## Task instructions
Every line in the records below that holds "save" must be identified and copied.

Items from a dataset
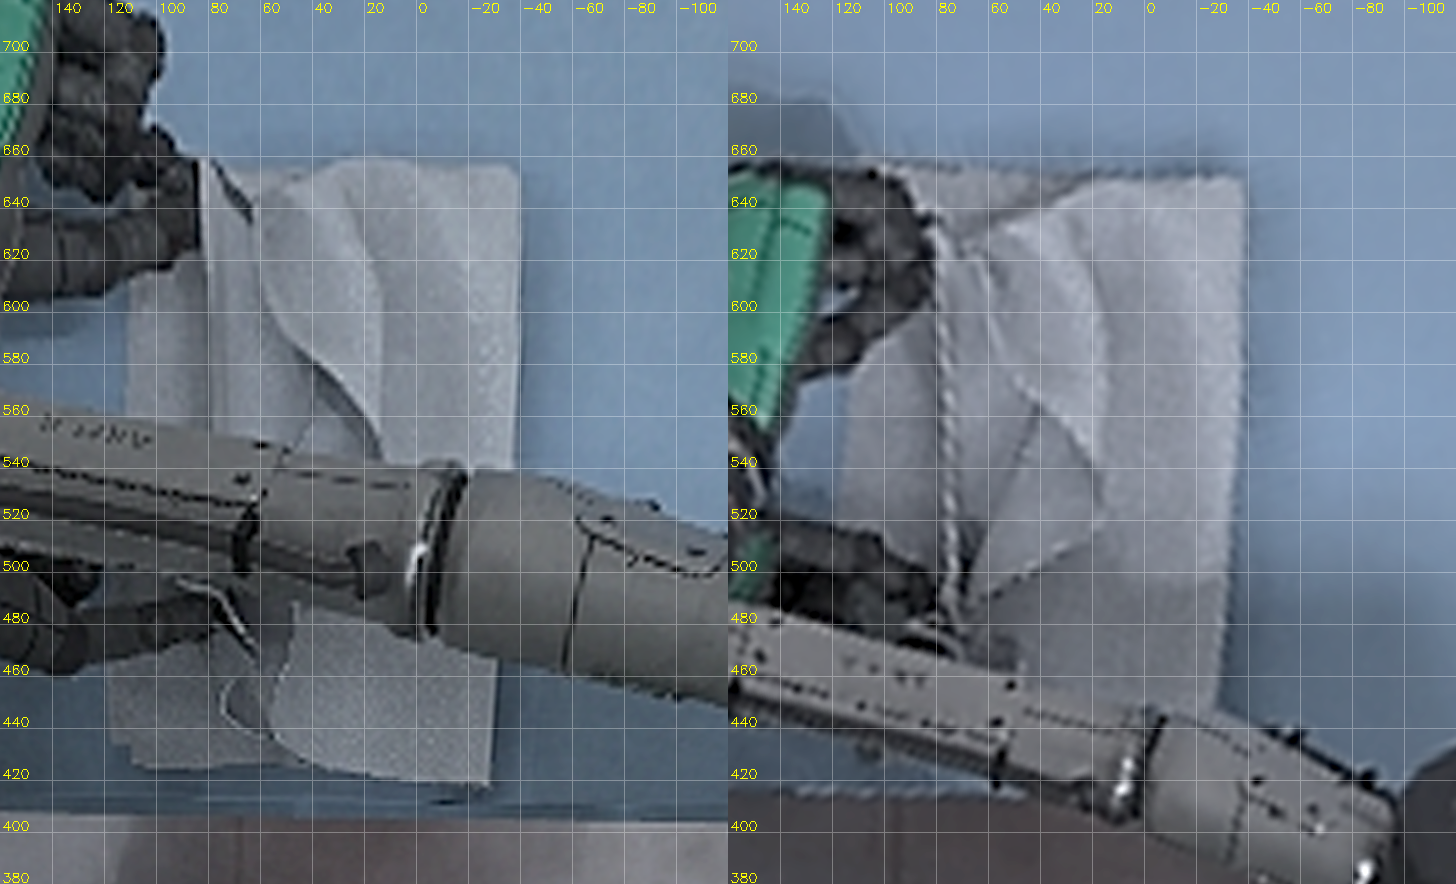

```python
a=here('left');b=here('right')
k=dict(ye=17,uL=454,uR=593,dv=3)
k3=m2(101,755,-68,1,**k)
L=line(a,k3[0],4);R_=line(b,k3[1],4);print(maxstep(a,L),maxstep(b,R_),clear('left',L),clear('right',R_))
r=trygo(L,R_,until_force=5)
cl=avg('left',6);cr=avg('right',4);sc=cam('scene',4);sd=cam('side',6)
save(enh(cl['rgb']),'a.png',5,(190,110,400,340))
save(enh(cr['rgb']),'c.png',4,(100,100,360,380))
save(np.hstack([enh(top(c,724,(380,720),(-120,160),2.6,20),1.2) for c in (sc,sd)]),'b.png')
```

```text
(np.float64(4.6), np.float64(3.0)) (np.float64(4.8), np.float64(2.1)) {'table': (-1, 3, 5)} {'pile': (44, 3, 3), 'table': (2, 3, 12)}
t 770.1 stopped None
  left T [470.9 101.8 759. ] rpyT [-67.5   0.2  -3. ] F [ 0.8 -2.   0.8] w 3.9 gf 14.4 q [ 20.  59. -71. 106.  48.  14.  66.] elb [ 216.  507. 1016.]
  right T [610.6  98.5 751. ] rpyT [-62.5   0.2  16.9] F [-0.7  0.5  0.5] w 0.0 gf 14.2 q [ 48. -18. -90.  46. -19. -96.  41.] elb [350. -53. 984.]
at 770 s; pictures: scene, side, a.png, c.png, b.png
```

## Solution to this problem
save(enh(cl['rgb']),'a.png',5,(190,110,400,340))
save(enh(cr['rgb']),'c.png',4,(100,100,360,380))
save(np.hstack([enh(top(c,724,(380,720),(-120,160),2.6,20),1.2) for c in (sc,sd)]),'b.png')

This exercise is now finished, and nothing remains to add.